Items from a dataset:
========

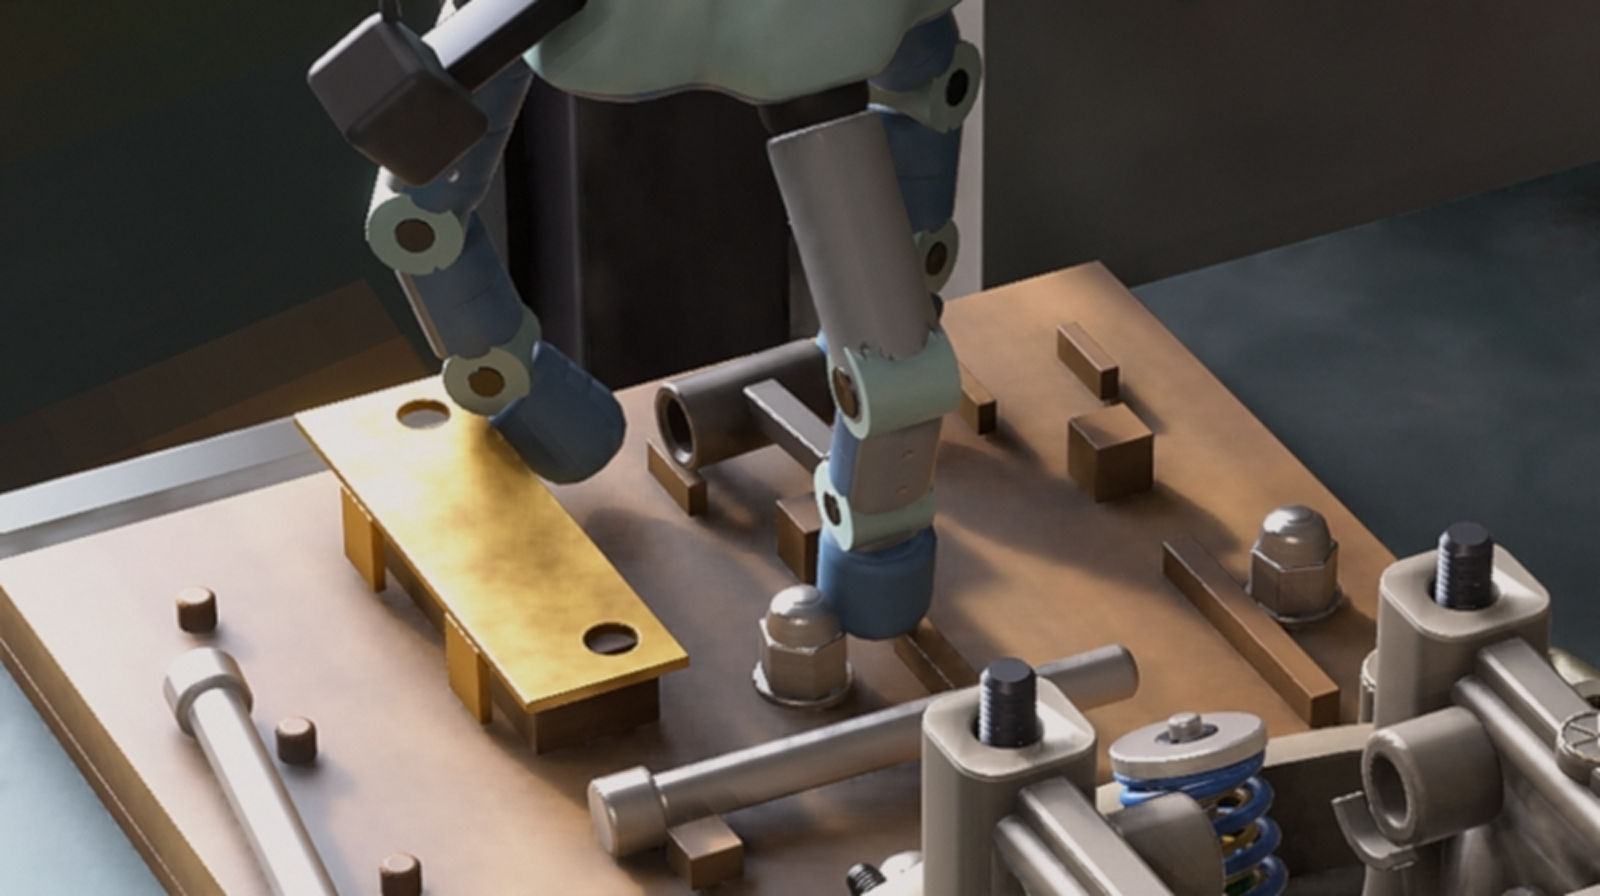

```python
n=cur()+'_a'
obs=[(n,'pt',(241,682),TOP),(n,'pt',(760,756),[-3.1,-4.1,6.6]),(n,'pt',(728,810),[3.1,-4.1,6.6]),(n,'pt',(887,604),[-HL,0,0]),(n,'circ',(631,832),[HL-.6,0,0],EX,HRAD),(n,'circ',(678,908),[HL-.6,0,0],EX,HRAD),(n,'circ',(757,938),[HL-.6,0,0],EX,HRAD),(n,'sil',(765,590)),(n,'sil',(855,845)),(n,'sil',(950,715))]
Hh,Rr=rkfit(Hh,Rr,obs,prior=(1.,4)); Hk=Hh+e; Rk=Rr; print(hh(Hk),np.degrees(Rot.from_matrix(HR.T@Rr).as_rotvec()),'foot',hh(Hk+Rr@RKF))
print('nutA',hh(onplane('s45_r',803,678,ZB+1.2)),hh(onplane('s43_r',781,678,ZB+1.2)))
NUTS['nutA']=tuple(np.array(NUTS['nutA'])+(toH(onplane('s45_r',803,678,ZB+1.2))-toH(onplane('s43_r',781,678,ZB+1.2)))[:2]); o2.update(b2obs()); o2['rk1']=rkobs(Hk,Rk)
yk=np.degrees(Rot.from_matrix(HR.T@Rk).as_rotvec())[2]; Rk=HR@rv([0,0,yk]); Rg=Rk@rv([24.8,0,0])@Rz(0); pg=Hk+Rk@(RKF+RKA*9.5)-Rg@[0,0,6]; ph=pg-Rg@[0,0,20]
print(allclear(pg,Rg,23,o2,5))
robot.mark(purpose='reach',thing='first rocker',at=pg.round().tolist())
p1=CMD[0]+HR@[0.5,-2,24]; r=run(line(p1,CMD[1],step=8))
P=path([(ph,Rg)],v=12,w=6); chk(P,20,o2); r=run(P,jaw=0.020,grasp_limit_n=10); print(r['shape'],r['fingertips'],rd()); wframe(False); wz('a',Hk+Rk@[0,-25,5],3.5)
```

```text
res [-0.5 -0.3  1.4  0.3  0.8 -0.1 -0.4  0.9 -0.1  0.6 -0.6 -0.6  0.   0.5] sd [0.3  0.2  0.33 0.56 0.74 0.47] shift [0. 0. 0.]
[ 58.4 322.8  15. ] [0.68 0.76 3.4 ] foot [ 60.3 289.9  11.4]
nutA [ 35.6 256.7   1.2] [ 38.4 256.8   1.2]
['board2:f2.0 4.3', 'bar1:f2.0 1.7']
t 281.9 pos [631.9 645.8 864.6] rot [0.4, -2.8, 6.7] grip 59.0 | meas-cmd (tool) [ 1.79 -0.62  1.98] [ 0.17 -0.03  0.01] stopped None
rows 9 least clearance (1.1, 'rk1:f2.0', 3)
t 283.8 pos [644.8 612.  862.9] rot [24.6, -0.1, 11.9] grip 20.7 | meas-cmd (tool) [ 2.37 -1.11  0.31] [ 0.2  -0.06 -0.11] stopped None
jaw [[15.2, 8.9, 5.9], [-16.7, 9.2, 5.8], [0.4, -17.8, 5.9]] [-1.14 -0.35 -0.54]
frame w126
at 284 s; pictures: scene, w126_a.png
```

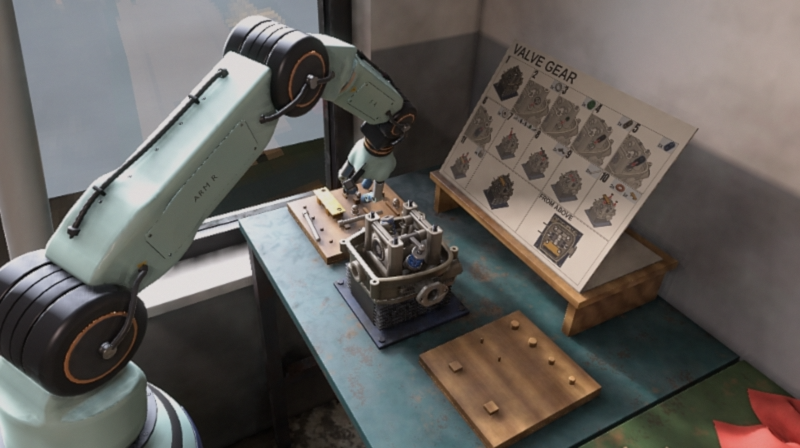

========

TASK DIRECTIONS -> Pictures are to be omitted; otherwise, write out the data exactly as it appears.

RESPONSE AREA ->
```python
n=cur()+'_a'
obs=[(n,'pt',(241,682),TOP),(n,'pt',(760,756),[-3.1,-4.1,6.6]),(n,'pt',(728,810),[3.1,-4.1,6.6]),(n,'pt',(887,604),[-HL,0,0]),(n,'circ',(631,832),[HL-.6,0,0],EX,HRAD),(n,'circ',(678,908),[HL-.6,0,0],EX,HRAD),(n,'circ',(757,938),[HL-.6,0,0],EX,HRAD),(n,'sil',(765,590)),(n,'sil',(855,845)),(n,'sil',(950,715))]
Hh,Rr=rkfit(Hh,Rr,obs,prior=(1.,4)); Hk=Hh+e; Rk=Rr; print(hh(Hk),np.degrees(Rot.from_matrix(HR.T@Rr).as_rotvec()),'foot',hh(Hk+Rr@RKF))
print('nutA',hh(onplane('s45_r',803,678,ZB+1.2)),hh(onplane('s43_r',781,678,ZB+1.2)))
NUTS['nutA']=tuple(np.array(NUTS['nutA'])+(toH(onplane('s45_r',803,678,ZB+1.2))-toH(onplane('s43_r',781,678,ZB+1.2)))[:2]); o2.update(b2obs()); o2['rk1']=rkobs(Hk,Rk)
yk=np.degrees(Rot.from_matrix(HR.T@Rk).as_rotvec())[2]; Rk=HR@rv([0,0,yk]); Rg=Rk@rv([24.8,0,0])@Rz(0); pg=Hk+Rk@(RKF+RKA*9.5)-Rg@[0,0,6]; ph=pg-Rg@[0,0,20]
print(allclear(pg,Rg,23,o2,5))
robot.mark(purpose='reach',thing='first rocker',at=pg.round().tolist())
p1=CMD[0]+HR@[0.5,-2,24]; r=run(line(p1,CMD[1],step=8))
P=path([(ph,Rg)],v=12,w=6); chk(P,20,o2); r=run(P,jaw=0.020,grasp_limit_n=10); print(r['shape'],r['fingertips'],rd()); wframe(False); wz('a',Hk+Rk@[0,-25,5],3.5)
```

```text
res [-0.5 -0.3  1.4  0.3  0.8 -0.1 -0.4  0.9 -0.1  0.6 -0.6 -0.6  0.   0.5] sd [0.3  0.2  0.33 0.56 0.74 0.47] shift [0. 0. 0.]
[ 58.4 322.8  15. ] [0.68 0.76 3.4 ] foot [ 60.3 289.9  11.4]
nutA [ 35.6 256.7   1.2] [ 38.4 256.8   1.2]
['board2:f2.0 4.3', 'bar1:f2.0 1.7']
t 281.9 pos [631.9 645.8 864.6] rot [0.4, -2.8, 6.7] grip 59.0 | meas-cmd (tool) [ 1.79 -0.62  1.98] [ 0.17 -0.03  0.01] stopped None
rows 9 least clearance (1.1, 'rk1:f2.0', 3)
t 283.8 pos [644.8 612.  862.9] rot [24.6, -0.1, 11.9] grip 20.7 | meas-cmd (tool) [ 2.37 -1.11  0.31] [ 0.2  -0.06 -0.11] stopped None
jaw [[15.2, 8.9, 5.9], [-16.7, 9.2, 5.8], [0.4, -17.8, 5.9]] [-1.14 -0.35 -0.54]
frame w126
at 284 s; pictures: scene, w126_a.png
```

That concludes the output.